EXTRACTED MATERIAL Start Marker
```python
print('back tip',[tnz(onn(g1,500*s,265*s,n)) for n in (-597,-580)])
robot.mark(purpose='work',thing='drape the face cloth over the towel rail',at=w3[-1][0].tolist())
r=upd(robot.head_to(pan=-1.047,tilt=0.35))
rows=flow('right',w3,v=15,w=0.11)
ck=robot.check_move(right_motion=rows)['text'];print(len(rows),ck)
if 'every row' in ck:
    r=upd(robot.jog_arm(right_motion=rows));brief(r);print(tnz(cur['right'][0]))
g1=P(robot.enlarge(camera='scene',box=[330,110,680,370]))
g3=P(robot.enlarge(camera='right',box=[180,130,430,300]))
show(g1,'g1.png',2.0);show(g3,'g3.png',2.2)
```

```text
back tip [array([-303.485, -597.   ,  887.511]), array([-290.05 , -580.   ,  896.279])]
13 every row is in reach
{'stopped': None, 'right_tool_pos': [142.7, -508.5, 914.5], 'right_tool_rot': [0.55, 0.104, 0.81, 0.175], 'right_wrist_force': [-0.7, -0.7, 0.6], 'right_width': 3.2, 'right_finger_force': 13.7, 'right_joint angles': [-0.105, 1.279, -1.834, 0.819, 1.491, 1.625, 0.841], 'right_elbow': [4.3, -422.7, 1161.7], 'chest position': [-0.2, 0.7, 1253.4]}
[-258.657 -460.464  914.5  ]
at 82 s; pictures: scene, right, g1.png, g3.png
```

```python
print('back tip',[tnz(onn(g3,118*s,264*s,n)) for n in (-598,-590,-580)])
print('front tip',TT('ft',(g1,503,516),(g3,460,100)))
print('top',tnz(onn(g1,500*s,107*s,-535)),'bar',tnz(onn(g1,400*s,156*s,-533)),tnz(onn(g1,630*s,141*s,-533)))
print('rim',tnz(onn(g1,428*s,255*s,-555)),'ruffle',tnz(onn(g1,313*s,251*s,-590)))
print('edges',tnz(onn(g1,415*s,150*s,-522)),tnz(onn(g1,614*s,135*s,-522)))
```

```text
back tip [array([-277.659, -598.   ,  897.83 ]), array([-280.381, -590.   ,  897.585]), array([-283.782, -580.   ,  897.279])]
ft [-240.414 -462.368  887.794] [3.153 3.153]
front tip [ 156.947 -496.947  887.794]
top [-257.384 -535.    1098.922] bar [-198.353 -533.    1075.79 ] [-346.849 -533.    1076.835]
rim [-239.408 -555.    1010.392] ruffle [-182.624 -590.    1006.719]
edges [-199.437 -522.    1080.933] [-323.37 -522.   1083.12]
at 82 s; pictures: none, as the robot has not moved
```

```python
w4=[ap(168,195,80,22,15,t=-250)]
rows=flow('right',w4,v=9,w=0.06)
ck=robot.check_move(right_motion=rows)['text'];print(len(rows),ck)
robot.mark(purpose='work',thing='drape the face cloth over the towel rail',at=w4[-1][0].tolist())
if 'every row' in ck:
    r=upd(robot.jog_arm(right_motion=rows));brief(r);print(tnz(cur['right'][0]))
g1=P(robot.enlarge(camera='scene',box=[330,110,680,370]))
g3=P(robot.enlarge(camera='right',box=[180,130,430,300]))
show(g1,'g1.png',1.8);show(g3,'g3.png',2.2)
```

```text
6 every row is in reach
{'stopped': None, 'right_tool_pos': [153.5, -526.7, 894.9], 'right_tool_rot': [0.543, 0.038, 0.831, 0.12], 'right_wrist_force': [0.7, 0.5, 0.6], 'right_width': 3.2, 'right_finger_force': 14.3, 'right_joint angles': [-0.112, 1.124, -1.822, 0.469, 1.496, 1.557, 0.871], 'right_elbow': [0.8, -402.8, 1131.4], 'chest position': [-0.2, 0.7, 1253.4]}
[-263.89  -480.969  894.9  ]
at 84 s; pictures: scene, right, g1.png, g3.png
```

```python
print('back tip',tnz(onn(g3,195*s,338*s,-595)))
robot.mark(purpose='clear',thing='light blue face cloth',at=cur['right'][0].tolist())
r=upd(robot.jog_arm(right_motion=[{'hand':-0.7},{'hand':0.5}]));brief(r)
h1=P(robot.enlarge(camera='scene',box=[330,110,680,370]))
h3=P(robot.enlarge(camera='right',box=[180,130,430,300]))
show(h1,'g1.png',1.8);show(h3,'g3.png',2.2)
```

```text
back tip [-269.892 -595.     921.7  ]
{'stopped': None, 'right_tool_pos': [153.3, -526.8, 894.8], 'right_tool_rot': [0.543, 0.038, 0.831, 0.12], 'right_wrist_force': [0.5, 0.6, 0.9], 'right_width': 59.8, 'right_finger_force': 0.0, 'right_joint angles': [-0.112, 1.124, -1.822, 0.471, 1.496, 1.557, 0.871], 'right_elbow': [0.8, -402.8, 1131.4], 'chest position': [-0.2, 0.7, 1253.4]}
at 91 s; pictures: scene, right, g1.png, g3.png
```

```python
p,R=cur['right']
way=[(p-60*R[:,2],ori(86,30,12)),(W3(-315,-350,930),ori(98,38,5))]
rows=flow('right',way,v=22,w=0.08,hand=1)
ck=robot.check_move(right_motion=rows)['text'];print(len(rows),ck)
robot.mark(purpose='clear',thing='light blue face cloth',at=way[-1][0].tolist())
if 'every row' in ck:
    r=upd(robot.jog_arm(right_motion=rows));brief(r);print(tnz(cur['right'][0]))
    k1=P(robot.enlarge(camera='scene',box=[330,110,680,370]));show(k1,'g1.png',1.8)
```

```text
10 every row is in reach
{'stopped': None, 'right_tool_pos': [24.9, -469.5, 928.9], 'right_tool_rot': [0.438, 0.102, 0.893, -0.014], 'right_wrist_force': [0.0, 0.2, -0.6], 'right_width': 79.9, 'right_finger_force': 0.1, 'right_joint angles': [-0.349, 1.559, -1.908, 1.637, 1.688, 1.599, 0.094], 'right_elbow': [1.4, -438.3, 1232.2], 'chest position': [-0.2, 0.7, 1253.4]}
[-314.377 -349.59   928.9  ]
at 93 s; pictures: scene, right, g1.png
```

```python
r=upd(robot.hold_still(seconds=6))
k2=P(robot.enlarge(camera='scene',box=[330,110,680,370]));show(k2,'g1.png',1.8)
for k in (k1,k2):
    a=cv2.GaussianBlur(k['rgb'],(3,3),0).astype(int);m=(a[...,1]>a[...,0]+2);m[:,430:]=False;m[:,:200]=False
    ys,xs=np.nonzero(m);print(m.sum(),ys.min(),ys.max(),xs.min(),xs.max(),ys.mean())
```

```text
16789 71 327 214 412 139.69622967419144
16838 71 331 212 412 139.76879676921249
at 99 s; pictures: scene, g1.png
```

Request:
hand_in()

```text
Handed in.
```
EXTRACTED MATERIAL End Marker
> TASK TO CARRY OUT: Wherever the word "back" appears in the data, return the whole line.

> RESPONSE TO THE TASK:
print('back tip',[tnz(onn(g1,500*s,265*s,n)) for n in (-597,-580)])
back tip [array([-303.485, -597.   ,  887.511]), array([-290.05 , -580.   ,  896.279])]
print('back tip',[tnz(onn(g3,118*s,264*s,n)) for n in (-598,-590,-580)])
back tip [array([-277.659, -598.   ,  897.83 ]), array([-280.381, -590.   ,  897.585]), array([-283.782, -580.   ,  897.279])]
print('back tip',tnz(onn(g3,195*s,338*s,-595)))
back tip [-269.892 -595.     921.7  ]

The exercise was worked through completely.